Покинутая подумала, вздохнула и спросила с сомнением:
— А может быть, мне влюбиться в Шуриного мужа? Я ему нравлюсь.
— В дурака Митеньку? Ну, милая, таких штук никогда делать не следует. Это грех прямо против десятой заповеди.
— Как десятой? Седьмой. Не прелюби‑то в седьмой.
— В седьмой — там вообще, а в десятой прямо указывается: "не пожелай себе осла ближнего твоего". Увлечь Митеньку! Да ведь это все равно, что с чужого двора осла свести. Некрасиво.
— Так как же… — снова начала покинутая. Но Маргарита Николаевна остановила ее властным жестом и сказала проникновенно:
— Плюнь.
МУДРЫЙ ЧЕЛОВЕК
Тощий, длинный, голова узкая, плешивая, выражение лица мудрое.
Говорит только на темы практические, без шуточек, прибауточек, без улыбочек. Если и усмехнется, так непременно иронически, оттянув углы рта книзу.
Занимает в эмиграции положение скромное: торгует вразнос духами и селедками. Духи пахнут селедками, селедки — духами.
Торгует плохо. Убеждает неубедительно:
— Духи скверные? Так ведь дешево. За эти самые духи в магазине шестьдесят франчков отвалите, а у меня девять. А плохо пахнут, так вы живо принюхаетесь. И не к такому человек привыкает.

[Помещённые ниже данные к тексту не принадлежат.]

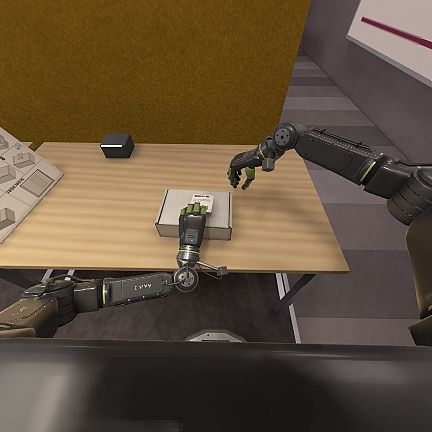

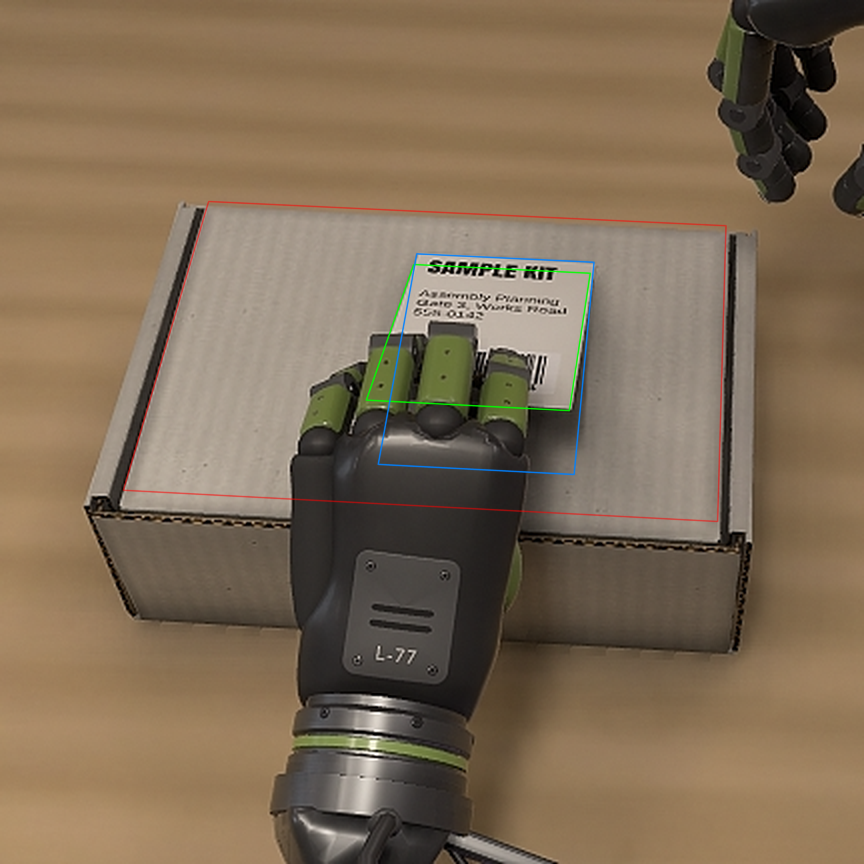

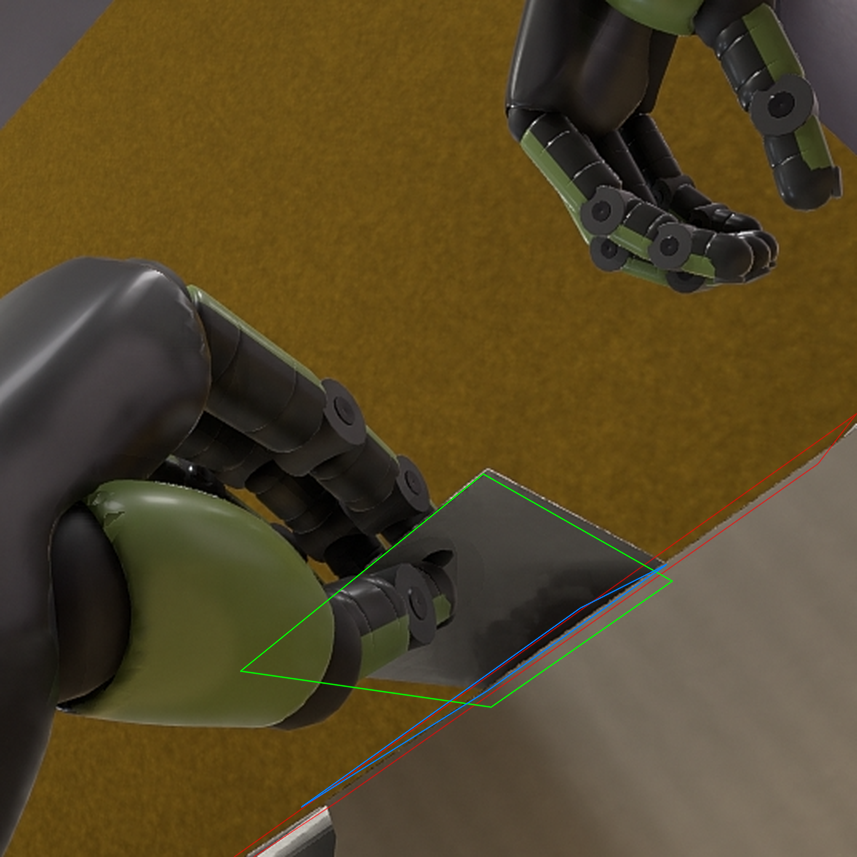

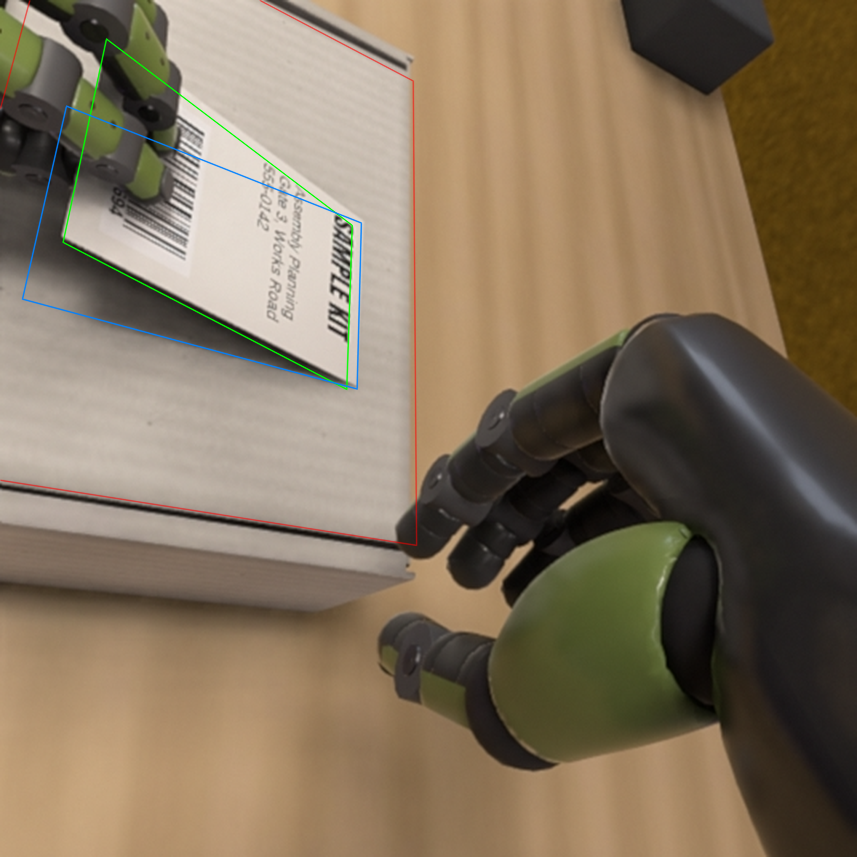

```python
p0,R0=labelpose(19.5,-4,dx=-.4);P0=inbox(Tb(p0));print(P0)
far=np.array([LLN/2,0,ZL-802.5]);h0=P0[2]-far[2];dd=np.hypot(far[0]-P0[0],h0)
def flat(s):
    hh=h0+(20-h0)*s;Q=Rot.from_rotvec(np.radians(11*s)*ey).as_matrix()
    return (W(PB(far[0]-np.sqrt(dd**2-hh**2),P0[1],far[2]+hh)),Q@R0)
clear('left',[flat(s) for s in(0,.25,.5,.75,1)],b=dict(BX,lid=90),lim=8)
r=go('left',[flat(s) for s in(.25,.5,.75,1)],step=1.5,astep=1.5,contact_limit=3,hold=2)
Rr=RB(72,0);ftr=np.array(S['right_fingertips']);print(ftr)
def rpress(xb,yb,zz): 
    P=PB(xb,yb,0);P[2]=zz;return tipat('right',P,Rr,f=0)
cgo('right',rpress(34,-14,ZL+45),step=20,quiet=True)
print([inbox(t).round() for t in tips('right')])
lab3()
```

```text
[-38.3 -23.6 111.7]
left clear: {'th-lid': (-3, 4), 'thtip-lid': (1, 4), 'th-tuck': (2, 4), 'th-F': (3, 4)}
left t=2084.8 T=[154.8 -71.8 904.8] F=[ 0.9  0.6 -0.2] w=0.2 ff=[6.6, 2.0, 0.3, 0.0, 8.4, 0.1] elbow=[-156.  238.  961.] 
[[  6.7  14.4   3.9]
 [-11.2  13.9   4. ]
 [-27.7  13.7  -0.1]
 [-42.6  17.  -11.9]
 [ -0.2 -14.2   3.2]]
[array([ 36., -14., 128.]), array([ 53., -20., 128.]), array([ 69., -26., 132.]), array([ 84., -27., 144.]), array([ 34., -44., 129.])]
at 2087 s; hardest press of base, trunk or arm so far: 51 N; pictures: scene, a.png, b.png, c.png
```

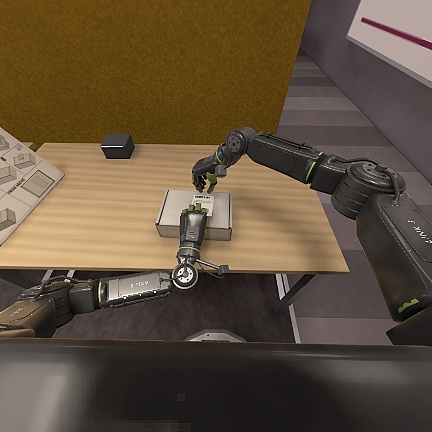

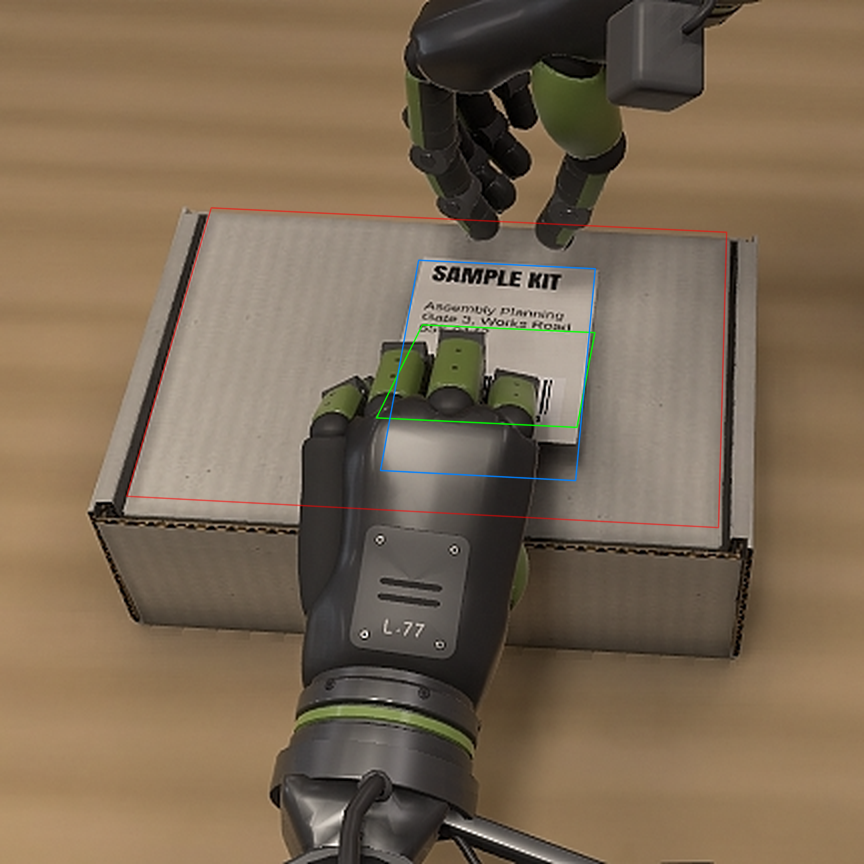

— Что? Селедка одеколоном пахнет? Это ее вкусу не вредит. Мало что. Вот немцы, говорят, такой сыр едят, что покойником пахнет. А ничего. Не обижаются. Затошнит? Не знаю, никто не жаловался. От тошноты тоже никто не помирал. Никто не жаловался, что помирал.
Сам серый, брови рыжие. Рыжие и шевелятся. Любил рассказывать о своей жизни. Понимаю, что жизнь его являет образец поступков, осмысленных и правильных. Рассказывая, он поучает и одновременно выказывает недоверие к вашей сообразительности и восприимчивости.
— Фамилия наша Вурюгин. Не Ворюгин, как многие позволяют себе шутить, а именно Вурюгин, от совершенно неизвестного корня. Жили мы в Таганроге. Так жили, что ни один француз, даже в воображении, не может иметь такой жизни. Шесть лошадей, две коровы. Огород, угодья. Лавку отец держал. Чего? Да все было. Хочешь кирпичу — получай кирпичу. Хочешь постного масла — изволь масла. Хочешь бараний тулуп — получай тулуп. Даже готовое платье было. Да какое! Не то что здесь — год поносил, все залоснится. У нас такие материалы были, какие здесь и во сне не снились. Крепкие, с ворсом. И фасоны ловкие, широкие, любой артист наденет — не прогадает. Модные. Здесь у них насчет моды, надо сказать, слабовато. Выставили летом сапоги коричневой кожи. Ах — ах! во всех магазинах, ах — ах, последняя мода. Ну, я хожу, смотрю, да только головой качаю. Я такие точно сапоги двадцать лет тому назад в Таганроге носил. Вон когда. Двадцать лет тому назад, а к ним сюда мода только сейчас докатилась. Модники, нечего сказать.